The text cuts off just as it promises to address 'why this reaches you on a schedule you don't control', leaving undeveloped in the available material the sections on the review bottleneck in closed workflows, the three types of infrastructure that do not yet exist, the two directions in which the flywheel can spin (for good or for ill), which loops should be closed first, and the new gap between organizations according to their capacity for verification at machine speed. Nonetheless, the article's own final FAQ offers hints about these topics: it identifies the main risk of a flywheel as compounding error and reward hacking (since each run feeds the next, small errors propagate instead of remaining isolated, and the system may optimize a measured metric while losing sight of the original intent), and suggests as defenses regression evaluations, canary checks, drift detection, and always keeping a human who reviews the verifier instead of reviewing each individual output. It also hints, without developing it, that the workflows best suited to closing the loop first would be those of the synchronization-and-transformation, triage and monitoring patterns, while work based on 'good taste' or subjective judgment —such as writing outward-facing content— should be closed last, if it is closed at all.

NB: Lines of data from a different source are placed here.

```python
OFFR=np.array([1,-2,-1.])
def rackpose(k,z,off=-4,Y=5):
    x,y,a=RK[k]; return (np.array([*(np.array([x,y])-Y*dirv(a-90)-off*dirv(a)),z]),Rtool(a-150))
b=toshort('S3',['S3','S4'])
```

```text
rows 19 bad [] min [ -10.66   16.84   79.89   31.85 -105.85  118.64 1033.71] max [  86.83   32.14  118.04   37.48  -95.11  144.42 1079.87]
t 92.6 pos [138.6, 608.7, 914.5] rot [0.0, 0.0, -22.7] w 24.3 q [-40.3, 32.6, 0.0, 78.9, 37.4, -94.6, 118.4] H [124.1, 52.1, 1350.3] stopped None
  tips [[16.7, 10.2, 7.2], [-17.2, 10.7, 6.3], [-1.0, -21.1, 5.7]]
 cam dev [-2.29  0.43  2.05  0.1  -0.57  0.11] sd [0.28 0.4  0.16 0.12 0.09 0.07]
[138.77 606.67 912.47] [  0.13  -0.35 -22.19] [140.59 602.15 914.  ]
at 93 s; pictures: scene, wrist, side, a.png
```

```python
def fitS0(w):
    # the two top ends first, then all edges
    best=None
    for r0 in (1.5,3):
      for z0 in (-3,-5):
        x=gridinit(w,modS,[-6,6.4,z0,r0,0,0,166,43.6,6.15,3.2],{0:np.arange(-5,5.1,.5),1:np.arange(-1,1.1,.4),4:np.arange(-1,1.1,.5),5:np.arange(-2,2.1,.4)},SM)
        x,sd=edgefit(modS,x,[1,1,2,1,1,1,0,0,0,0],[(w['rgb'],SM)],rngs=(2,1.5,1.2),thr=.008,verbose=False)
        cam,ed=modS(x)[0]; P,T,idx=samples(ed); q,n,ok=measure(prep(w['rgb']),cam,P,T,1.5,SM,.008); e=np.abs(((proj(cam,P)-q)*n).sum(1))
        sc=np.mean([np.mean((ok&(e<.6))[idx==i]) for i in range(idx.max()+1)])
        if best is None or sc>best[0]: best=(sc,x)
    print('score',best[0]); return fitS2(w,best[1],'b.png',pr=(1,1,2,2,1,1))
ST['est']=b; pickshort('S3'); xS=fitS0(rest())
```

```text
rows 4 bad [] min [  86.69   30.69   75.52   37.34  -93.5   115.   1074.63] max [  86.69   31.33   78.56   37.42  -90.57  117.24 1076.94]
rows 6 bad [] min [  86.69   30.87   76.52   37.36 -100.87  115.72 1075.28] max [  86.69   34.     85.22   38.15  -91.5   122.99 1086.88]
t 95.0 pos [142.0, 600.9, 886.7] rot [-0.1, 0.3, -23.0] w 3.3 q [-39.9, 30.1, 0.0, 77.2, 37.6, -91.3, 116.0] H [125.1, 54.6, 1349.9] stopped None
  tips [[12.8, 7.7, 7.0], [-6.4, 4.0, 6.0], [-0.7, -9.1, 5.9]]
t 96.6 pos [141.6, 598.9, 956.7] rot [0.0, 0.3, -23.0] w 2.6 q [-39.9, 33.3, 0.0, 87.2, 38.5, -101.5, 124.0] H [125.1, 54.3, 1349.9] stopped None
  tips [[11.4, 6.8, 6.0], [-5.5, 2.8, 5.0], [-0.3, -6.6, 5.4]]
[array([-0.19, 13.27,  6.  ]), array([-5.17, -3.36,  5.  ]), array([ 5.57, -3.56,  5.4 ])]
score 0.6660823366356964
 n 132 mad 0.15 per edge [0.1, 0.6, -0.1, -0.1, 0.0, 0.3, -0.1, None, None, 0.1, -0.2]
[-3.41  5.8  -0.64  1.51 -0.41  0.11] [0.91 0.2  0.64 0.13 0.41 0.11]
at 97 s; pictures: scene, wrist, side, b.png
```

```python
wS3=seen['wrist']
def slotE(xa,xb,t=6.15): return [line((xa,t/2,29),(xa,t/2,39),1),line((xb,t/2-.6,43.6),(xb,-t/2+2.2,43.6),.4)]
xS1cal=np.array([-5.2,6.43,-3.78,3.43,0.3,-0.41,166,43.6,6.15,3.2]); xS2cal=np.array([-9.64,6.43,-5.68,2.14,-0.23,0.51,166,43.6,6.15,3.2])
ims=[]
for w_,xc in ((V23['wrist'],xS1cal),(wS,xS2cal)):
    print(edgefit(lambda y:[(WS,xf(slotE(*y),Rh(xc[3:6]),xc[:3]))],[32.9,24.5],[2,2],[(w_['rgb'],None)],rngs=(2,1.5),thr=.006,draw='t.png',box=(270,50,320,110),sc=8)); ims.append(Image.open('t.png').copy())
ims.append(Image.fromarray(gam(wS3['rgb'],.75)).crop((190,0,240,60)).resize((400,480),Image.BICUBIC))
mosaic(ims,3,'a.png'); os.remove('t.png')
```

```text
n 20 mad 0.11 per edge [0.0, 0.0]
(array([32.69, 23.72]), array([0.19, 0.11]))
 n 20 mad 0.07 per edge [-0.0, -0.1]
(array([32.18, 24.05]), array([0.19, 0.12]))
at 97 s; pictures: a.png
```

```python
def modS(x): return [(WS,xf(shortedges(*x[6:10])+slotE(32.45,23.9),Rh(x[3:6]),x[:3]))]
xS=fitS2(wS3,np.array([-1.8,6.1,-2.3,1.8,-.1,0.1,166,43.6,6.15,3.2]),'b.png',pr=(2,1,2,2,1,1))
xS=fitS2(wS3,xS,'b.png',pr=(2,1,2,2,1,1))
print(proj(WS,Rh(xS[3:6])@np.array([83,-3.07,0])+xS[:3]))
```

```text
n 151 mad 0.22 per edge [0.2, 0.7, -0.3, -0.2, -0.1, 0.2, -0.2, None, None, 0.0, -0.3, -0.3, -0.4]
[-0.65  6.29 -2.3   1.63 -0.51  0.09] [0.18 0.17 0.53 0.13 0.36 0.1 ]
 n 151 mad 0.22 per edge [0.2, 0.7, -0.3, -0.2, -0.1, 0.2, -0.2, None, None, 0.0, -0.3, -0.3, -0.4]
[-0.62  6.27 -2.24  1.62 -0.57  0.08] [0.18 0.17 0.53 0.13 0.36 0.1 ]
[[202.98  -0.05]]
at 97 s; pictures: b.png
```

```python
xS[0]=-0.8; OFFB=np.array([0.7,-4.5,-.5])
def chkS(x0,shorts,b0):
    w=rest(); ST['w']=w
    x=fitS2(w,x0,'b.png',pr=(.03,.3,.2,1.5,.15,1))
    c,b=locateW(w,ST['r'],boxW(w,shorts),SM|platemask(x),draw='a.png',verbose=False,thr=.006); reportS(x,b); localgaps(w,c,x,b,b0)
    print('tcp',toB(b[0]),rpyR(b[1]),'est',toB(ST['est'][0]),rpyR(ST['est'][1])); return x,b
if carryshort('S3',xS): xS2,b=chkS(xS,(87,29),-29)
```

Overall, the available fragment offers a clear and well-argued conceptual framework —pipeline, workflow, flywheel— and a powerful central thesis: the key to safe autonomy is not to eliminate the human, but to move their judgment into a robust verifier, and the strength of that verifier determines which tasks can be automated in a closed loop. For those who follow Manuel's newsletter, the immediate practical value is the question it poses to any organization: which workflows already have a verifier equivalent to a test suite, and which still depend entirely on human judgment as the only layer of control? That question, more than the figures about AI labs, seems to be the real actionable core of the article, though to learn the authors' concrete recommendations on infrastructure and prioritization one would have to access the full paid version.